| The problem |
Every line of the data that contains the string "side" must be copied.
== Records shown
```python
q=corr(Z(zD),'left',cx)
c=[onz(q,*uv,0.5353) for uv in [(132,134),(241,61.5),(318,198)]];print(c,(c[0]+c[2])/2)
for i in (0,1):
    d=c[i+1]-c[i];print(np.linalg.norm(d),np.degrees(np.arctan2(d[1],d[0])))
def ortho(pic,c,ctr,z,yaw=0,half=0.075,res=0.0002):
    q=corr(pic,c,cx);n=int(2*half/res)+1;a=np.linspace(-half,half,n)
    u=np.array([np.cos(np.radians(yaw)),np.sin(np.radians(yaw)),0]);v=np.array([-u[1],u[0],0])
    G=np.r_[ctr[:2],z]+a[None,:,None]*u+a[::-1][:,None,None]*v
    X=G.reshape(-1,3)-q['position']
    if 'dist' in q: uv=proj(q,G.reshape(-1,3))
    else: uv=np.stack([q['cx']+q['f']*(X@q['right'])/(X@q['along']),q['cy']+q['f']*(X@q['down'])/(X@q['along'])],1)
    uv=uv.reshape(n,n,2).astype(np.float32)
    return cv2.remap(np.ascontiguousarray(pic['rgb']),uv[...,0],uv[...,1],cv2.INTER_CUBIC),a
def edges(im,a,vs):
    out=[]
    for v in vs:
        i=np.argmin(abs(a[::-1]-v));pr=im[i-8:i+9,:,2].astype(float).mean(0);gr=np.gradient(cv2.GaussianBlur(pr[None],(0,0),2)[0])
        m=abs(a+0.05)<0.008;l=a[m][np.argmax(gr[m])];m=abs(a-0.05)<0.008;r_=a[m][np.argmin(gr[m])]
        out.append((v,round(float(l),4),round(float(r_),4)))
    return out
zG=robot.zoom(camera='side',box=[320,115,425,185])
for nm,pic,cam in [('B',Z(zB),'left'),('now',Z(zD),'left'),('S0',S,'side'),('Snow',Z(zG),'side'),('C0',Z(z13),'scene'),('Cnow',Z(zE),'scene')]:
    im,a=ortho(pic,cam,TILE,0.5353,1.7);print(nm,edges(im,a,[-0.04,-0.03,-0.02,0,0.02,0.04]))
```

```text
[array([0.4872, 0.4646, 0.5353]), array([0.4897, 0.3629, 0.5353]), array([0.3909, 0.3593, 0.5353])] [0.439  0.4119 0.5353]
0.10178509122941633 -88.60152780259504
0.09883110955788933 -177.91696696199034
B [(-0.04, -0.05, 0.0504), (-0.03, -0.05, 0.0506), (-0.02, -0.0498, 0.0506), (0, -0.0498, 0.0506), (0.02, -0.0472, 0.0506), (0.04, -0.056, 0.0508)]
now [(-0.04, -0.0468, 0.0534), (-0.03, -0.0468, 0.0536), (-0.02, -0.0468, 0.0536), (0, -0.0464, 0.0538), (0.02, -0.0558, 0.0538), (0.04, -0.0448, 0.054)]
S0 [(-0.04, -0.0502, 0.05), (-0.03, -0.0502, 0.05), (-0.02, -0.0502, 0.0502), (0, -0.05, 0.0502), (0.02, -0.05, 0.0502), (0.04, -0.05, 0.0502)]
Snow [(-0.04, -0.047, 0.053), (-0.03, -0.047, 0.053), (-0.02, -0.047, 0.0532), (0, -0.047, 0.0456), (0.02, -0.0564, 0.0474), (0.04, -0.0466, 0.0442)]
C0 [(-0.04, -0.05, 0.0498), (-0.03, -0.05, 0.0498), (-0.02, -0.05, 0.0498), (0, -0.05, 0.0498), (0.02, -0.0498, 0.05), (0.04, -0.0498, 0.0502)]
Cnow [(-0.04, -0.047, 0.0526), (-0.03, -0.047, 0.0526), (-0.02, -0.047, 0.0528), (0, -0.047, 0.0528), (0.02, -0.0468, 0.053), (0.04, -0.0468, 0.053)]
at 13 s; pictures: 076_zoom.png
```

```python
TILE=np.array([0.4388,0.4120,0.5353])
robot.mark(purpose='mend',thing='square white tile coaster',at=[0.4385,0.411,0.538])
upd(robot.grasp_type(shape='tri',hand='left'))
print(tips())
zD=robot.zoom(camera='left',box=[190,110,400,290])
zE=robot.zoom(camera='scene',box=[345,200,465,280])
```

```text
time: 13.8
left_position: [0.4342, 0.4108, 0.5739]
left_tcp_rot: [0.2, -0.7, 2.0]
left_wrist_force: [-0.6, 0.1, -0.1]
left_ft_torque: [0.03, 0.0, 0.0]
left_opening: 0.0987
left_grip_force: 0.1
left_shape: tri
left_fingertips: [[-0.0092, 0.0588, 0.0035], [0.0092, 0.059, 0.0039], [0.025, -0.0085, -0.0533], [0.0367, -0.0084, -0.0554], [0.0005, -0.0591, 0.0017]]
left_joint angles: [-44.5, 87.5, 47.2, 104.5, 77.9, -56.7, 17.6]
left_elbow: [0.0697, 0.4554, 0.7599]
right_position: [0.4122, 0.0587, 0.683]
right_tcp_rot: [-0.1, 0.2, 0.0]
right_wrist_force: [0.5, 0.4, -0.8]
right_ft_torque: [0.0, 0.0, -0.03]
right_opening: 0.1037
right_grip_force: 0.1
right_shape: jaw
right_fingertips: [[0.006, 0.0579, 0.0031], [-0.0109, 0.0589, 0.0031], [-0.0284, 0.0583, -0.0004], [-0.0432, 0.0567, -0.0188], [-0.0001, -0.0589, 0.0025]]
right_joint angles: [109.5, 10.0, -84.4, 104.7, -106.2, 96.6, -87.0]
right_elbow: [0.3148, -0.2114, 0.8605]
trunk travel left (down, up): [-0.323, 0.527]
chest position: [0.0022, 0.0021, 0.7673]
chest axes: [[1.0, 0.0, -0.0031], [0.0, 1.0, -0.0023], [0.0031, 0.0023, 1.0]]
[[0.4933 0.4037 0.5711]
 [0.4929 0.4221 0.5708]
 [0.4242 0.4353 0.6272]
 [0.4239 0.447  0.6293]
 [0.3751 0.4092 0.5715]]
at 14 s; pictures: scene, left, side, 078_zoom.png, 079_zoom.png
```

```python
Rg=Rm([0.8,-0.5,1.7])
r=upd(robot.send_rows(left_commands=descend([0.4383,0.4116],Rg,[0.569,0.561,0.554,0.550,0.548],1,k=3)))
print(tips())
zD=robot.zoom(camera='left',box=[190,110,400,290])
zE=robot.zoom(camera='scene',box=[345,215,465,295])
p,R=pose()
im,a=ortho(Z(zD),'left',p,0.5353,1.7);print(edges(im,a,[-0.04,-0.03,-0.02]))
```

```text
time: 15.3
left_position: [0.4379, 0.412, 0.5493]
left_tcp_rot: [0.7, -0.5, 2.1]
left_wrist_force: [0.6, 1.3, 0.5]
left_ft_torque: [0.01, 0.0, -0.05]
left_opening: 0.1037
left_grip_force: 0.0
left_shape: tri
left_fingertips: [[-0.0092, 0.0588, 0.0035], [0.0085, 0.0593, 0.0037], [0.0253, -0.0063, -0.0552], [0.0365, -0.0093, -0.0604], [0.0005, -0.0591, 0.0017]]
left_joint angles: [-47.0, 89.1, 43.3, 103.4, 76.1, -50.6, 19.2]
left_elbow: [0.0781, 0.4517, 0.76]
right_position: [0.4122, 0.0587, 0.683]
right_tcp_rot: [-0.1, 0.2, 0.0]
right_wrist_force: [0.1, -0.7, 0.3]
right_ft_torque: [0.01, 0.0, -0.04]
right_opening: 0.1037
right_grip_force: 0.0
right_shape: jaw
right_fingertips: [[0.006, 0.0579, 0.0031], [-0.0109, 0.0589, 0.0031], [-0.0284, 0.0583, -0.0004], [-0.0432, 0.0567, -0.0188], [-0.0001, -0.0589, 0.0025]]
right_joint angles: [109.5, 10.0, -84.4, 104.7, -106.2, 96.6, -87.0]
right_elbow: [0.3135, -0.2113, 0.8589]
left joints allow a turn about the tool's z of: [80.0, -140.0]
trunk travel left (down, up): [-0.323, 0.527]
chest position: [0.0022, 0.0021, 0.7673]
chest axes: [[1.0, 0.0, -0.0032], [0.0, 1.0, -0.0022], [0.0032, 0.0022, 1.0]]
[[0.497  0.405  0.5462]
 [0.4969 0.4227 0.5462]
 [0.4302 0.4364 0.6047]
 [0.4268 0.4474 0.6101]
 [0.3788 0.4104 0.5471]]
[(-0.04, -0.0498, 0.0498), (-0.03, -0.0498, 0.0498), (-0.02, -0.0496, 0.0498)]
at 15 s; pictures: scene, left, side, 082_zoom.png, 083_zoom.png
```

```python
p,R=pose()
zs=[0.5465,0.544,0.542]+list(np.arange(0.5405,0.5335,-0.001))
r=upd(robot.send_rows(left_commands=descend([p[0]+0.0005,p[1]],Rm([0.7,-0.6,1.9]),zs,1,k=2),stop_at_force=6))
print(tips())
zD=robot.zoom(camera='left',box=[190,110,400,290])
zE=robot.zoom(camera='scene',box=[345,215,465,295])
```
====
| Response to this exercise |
zG=robot.zoom(camera='side',box=[320,115,425,185])
for nm,pic,cam in [('B',Z(zB),'left'),('now',Z(zD),'left'),('S0',S,'side'),('Snow',Z(zG),'side'),('C0',Z(z13),'scene'),('Cnow',Z(zE),'scene')]:
at 14 s; pictures: scene, left, side, 078_zoom.png, 079_zoom.png
at 15 s; pictures: scene, left, side, 082_zoom.png, 083_zoom.png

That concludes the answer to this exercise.